While at Prince William Sound Strange was joined by William Tipping of the Sea Otter. After their encounter, Tipping's Sea Otter was never seen again. It might have been attacked and destroyed, or it might have been lost at sea.

In September 1786, Strange left Prince William Sound and sailed to Canton, China. He sold his furs for about £5,600, which was not nearly enough to cover the expenses of the expedition, nor even his own personal investment. Although his venture was a financial disaster, Strange was one of the first trader-explorers working on Pacific Northwest Coast, along with James Hanna, Charles William Barkley, and George Dixon.

==Political career==
In 1796 James Strange, a Whig, became a Member of Parliament (MP) as a guest of John Sackville, 3rd Duke of Dorset, a silent supporter of William Pitt's administration. Strange's constituency was East Grinstead.

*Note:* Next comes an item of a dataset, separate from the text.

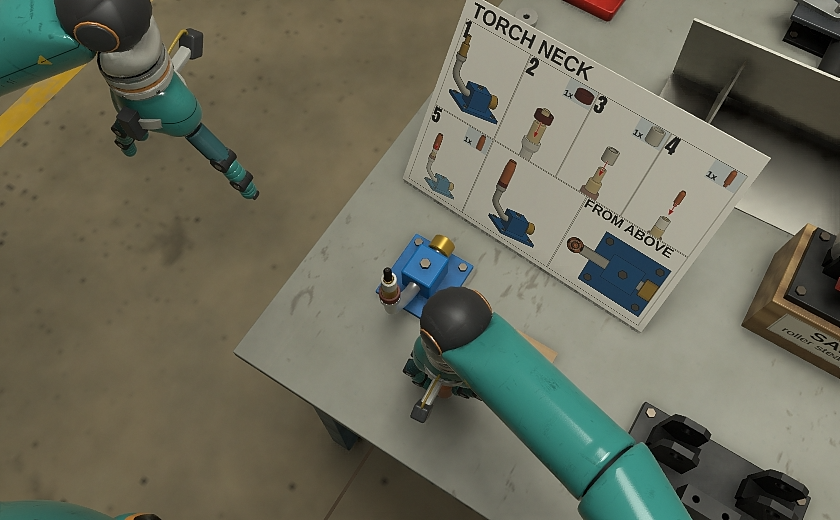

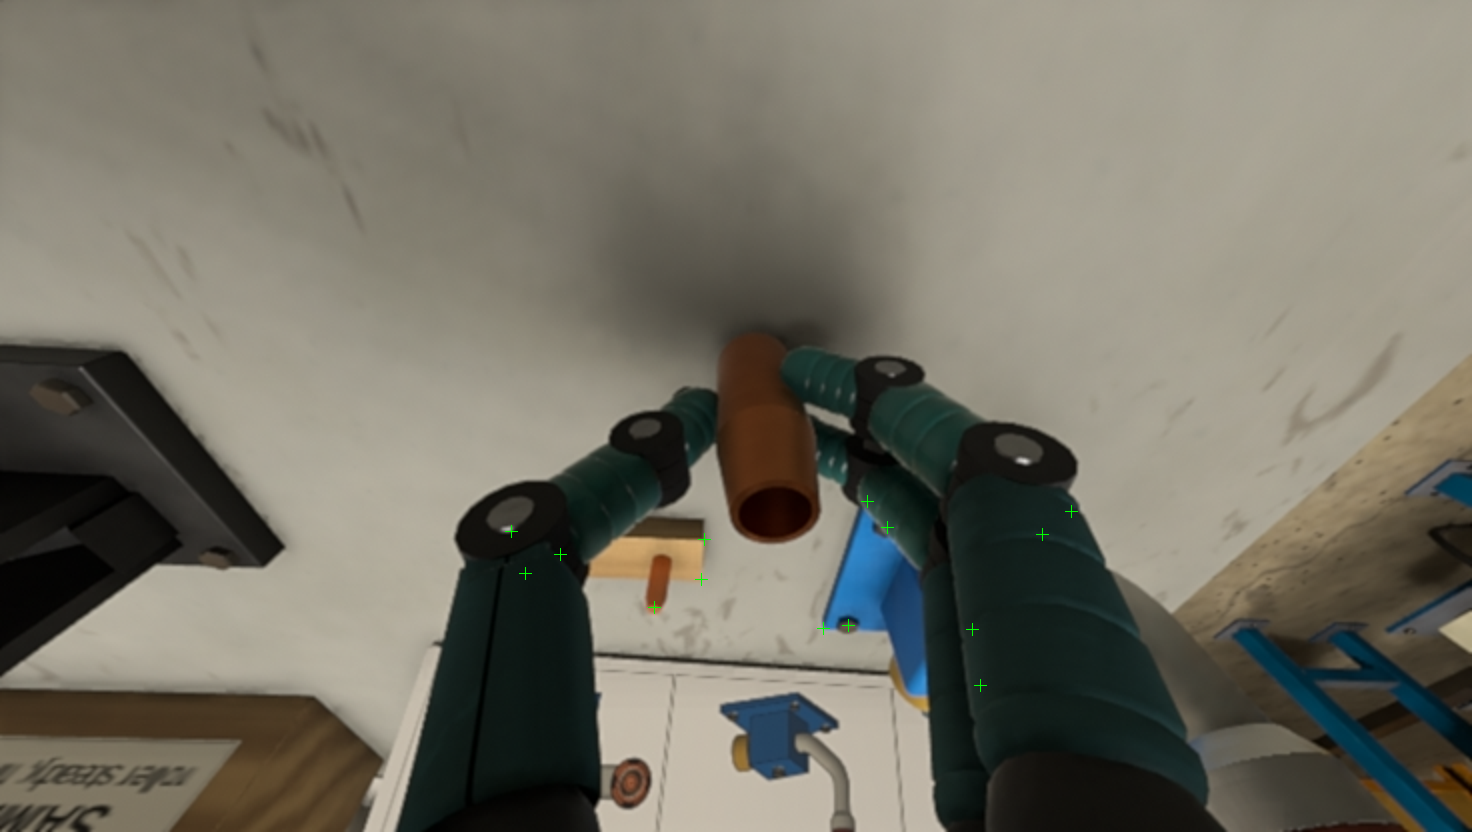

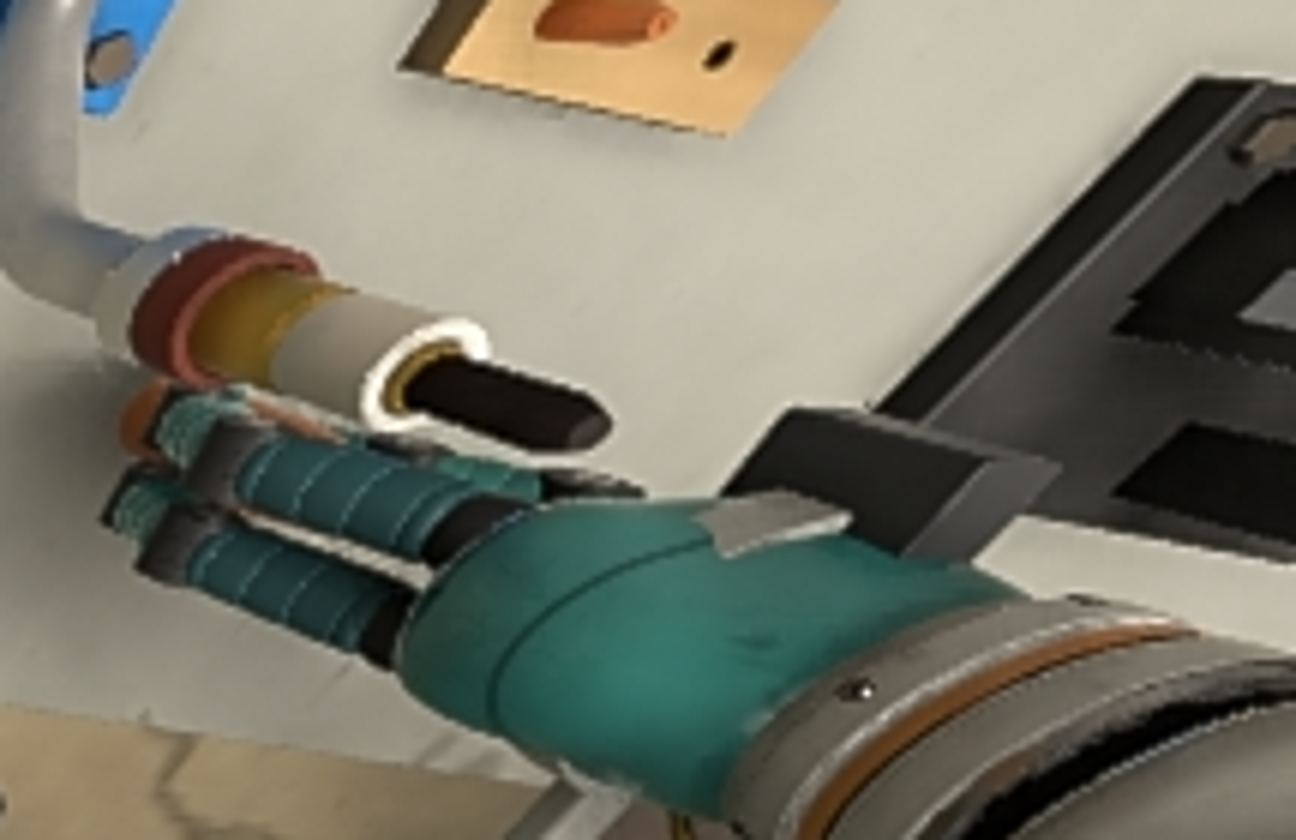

In 1802 Strange was elected as MP of Okehampton, having been recommended to the patron Henry Holland by James Strange's father-in-law Henry Dundas. Strange survived a challenge to his election by two wealthy London merchants. Strange was an inconspicuous MP, speaking only once, arguing against severity toward James Trotter, an election offender.

==Banking==
After retiring from the East India Company in 1795 Strange became a partner in the bank of Strange, Dashwood & Company, of New Bond Street, London. In 1803 Strange's bank failed, which left him impoverished and caused him to return to India, where his brother Sir Thomas Andrew Lumisden Strange helped James acquire employment with the East India Company.

==Personal life==
James Strange's first marriage, in 1785, was to Margaret Durham, the daughter of James Durham of Largo, Fife, Scotland. Margaret's brother was Philip Charles Durham, later Admiral Sir Philip Charles Calderwood Henderson Durham of the Royal Navy. They had one daughter, Isabella Katherine Strange (1785–1847). Margaret died in 1791.

In 1798 Strange married Anne Dundas, the daughter of Henry Dundas, 1st Viscount Melville, and widow of Henry Drummond, an English banker and politician. They had three daughters: Mary Anne Strange (c. 1806–1889), Louisa Strange (1810–1895), and Isabella Strange (1816–1879).

In 1816, after his second time in India working for the EIC, Strange retired to Scotland.

After a five-month illness, James Strange died on 7 October 1840 at Airth Castle, Airth, Lanarkshire, Scotland.

==Legacy==
Several places in British Columbia were named for James Strange, including Strange Island, in Nootka Sound, and Strange Rock, near Cape Scott, Guise Bay, and Lowrie Bay. Other places are named for Strange's captains, Guise and Lowrie, and his ships, Captain Cook and Experiment. For example, near Cape Scott at the north end of Vancouver Island, Experiment Bight, and Guise Bay. And in Fitz Hugh Sound, Guise Point, and Experiment Point.

A fictional account of Strange, portrayed by Jonathan Pryce, appears in the television show Taboo on BBC One and FX.